If you were to take the Congress we have right now and ask how many people had that kind of job and they got into politics and they went on to become a member of Congress who’s serving right now, the number would be about 1% currently. So it’s really, really unlikely that a person in the US who has a working class job is going to get into politics and go on to become a member of Congress. Almost no one in our Congress today does that.
And the US is not alone in this respect. We actually look a lot like the average global democracy. For this book, Noam and I partnered with some collaborators to collect data on all the electoral democracies in the world to try to get a snapshot of: does this happen in every country? And the answer is yes. We looked at 97 democracies. In the average democracy, the labor force is about 70% working class. So in the US it’s only about 50%; in the average democracy, it’s about 70%. But like the US, in a typical democracy, only about 2% of the national legislature comes from working class jobs. The gap is just enormous between working class people and the people who represent them and make the choices that affect their lives.
Rory Truex: Is this a modern phenomenon or has this been going on for decades?

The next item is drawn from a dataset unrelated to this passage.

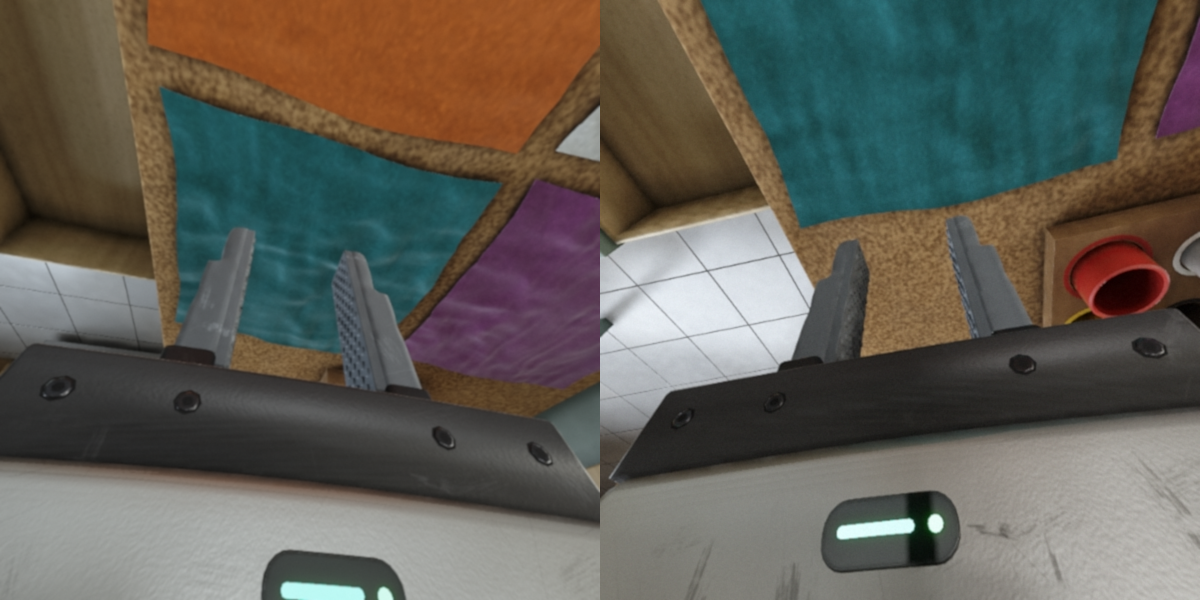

Nick Carnes: Here in the US, the phenomenon is actually remarkably constant. It’s one of these rare historical constants. Any data set you find on the US from any time period, you’re going to see a pattern similar to what we have today. If you look at data on the US Congress going back to Congress number one, the first Congress of the founding of the country all the way to the present day, people from working class jobs never make up more than 2% of Congress.
It’s tempting to tell a story here in the US about how things were better in the past — before Citizens United, before the decline of labor unions, before party polarization. But on this important measure of the health of democracy, there are no good old days. There’s no past where working class people held office in large numbers. The story is more like: you can’t fall off the floor. We’re as close to zero as we can feasibly be throughout all of US history.
We see different patterns in Europe. Maybe I should pass it to Noam to talk about what we sometimes see in other democracies.
Noam Lupu: There are cases where more working class people have made it into office at other historical moments. There are some democracies that elect more working class people into office. It’s never anywhere close to what the electorate looks like, so it’s always skewed towards more affluent people. But there is some variation there, and then there’s a lot of variation over time.
If you go back to the early Labor Party in the UK, you do get a moment at the beginning of the 20th century when a whole bunch of working class people were elected into the House of Commons. It’s also a moment where there were many more working class people in the UK. So some amount of gap is always there, but there is a little bit of variation over time. In general, the historical trend has been declining working class representation in these national legislatures. The places where we have seen more working class people enter public office have mostly come back to the average — the floor that Nick mentioned.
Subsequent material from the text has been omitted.